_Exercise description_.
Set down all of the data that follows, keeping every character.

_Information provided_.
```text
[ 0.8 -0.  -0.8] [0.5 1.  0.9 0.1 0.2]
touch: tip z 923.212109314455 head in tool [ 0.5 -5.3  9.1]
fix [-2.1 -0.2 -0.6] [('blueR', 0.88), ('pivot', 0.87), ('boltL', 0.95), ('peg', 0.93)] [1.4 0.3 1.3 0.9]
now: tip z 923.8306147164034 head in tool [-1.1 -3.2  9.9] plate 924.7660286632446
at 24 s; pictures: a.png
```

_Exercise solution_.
```text
[ 0.8 -0.  -0.8] [0.5 1.  0.9 0.1 0.2]
touch: tip z 923.212109314455 head in tool [ 0.5 -5.3  9.1]
fix [-2.1 -0.2 -0.6] [('blueR', 0.88), ('pivot', 0.87), ('boltL', 0.95), ('peg', 0.93)] [1.4 0.3 1.3 0.9]
now: tip z 923.8306147164034 head in tool [-1.1 -3.2  9.9] plate 924.7660286632446
at 24 s; pictures: a.png
```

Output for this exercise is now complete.